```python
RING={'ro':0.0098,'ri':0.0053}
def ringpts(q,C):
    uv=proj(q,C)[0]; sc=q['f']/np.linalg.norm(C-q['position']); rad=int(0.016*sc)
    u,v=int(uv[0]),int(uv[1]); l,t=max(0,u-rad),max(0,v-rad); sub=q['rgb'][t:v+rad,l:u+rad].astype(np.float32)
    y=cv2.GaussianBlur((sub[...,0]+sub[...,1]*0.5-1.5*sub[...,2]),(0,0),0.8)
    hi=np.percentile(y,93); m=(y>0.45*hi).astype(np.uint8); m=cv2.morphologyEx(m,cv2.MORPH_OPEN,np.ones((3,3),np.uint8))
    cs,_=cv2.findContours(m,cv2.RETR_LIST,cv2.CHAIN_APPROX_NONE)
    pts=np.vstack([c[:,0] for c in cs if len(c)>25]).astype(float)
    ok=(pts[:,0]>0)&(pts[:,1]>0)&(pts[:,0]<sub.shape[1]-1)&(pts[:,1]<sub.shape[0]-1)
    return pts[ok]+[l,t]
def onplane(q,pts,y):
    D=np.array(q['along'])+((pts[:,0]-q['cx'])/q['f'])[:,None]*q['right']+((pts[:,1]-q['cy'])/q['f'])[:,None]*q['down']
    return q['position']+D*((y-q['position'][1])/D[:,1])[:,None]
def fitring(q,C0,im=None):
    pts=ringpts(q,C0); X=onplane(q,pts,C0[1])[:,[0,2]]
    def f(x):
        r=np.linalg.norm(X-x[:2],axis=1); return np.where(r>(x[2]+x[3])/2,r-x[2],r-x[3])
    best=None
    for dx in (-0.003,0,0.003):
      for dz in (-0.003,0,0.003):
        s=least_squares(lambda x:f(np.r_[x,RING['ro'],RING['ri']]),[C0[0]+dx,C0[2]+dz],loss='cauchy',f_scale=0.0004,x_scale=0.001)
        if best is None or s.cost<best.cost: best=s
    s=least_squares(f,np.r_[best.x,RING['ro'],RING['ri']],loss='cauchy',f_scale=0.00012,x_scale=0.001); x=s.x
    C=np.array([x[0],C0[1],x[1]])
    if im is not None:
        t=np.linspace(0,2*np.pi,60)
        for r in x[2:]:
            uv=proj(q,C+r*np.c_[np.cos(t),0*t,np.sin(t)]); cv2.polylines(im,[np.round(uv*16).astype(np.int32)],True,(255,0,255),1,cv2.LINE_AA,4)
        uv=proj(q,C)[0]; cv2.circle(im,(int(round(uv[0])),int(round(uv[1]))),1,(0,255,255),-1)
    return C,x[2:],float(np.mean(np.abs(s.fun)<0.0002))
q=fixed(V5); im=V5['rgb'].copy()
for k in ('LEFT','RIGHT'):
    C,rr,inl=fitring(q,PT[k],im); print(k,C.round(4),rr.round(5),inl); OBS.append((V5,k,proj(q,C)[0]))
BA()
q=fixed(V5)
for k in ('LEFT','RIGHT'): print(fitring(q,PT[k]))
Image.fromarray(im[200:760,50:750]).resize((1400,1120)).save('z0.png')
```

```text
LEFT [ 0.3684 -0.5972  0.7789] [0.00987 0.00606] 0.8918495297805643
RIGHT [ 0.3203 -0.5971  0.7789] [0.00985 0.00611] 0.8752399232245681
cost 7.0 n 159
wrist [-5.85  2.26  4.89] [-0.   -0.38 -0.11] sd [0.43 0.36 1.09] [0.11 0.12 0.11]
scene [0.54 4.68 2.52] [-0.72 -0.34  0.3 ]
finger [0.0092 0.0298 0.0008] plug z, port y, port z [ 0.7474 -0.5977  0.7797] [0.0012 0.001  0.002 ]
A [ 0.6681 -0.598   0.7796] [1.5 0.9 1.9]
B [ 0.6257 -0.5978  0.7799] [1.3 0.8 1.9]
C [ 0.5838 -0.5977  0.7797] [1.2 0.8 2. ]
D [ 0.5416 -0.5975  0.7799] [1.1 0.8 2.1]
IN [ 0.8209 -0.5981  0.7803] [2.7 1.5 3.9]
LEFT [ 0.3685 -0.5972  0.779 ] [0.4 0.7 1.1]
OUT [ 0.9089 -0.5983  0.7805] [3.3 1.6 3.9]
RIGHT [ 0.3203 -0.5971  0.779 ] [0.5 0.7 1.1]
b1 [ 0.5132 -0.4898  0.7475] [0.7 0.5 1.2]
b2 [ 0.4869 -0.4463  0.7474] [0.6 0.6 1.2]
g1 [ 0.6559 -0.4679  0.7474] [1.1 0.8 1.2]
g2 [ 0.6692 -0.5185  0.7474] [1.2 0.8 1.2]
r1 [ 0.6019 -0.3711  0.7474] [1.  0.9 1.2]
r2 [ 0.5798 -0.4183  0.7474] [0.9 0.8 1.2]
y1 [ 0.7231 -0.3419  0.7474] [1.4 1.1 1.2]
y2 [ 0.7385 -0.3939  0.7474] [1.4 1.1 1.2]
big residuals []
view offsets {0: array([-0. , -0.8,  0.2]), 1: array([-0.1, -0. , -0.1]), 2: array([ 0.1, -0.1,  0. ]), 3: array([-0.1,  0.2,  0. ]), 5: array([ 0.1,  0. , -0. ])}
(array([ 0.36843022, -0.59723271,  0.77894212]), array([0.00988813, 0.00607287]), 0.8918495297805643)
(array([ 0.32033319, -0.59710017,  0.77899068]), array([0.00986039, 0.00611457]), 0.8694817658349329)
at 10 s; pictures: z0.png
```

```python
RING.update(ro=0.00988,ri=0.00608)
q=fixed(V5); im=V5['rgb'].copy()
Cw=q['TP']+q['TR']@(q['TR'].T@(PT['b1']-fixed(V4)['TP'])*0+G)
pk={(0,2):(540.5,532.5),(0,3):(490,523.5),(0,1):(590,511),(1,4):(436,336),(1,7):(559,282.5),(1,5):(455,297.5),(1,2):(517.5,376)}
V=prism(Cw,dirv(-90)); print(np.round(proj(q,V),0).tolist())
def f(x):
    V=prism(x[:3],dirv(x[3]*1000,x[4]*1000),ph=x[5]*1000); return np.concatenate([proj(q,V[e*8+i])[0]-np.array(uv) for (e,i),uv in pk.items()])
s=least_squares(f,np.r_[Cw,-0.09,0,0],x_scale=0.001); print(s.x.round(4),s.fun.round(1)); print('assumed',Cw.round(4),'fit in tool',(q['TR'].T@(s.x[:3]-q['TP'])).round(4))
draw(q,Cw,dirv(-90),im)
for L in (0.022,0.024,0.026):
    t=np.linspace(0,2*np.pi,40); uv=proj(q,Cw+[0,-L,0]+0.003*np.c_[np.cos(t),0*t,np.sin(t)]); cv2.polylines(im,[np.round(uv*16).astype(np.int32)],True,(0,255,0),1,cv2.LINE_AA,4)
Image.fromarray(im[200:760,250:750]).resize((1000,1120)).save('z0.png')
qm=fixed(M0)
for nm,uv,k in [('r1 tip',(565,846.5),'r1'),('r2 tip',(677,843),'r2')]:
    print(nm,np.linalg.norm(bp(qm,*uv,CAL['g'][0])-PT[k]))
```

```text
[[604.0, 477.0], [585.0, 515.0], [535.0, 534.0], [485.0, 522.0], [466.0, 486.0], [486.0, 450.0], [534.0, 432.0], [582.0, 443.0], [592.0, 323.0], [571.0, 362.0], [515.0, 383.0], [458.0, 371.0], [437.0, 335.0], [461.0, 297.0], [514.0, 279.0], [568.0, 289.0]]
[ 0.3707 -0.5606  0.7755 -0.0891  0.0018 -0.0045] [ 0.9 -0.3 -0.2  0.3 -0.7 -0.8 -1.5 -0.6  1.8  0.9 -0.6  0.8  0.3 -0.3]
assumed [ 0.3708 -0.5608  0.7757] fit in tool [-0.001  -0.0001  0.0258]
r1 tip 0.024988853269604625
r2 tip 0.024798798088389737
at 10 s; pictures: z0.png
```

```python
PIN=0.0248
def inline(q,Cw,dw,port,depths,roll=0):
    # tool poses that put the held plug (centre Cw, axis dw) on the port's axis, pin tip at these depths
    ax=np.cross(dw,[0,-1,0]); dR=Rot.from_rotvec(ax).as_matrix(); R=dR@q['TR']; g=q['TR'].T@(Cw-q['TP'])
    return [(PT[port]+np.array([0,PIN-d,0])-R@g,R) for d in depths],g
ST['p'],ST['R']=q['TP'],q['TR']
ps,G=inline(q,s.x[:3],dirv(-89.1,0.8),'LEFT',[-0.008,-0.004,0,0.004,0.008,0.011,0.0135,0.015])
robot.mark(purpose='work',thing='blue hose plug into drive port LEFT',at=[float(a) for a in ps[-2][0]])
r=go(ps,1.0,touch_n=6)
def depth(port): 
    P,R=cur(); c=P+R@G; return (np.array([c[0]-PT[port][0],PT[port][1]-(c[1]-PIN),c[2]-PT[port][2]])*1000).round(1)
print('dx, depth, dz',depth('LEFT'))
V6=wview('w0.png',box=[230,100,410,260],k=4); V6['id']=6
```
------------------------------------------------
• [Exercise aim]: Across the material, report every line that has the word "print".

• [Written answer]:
    C,rr,inl=fitring(q,PT[k],im); print(k,C.round(4),rr.round(5),inl); OBS.append((V5,k,proj(q,C)[0]))
for k in ('LEFT','RIGHT'): print(fitring(q,PT[k]))
V=prism(Cw,dirv(-90)); print(np.round(proj(q,V),0).tolist())
s=least_squares(f,np.r_[Cw,-0.09,0,0],x_scale=0.001); print(s.x.round(4),s.fun.round(1)); print('assumed',Cw.round(4),'fit in tool',(q['TR'].T@(s.x[:3]-q['TP'])).round(4))
    print(nm,np.linalg.norm(bp(qm,*uv,CAL['g'][0])-PT[k]))
print('dx, depth, dz',depth('LEFT'))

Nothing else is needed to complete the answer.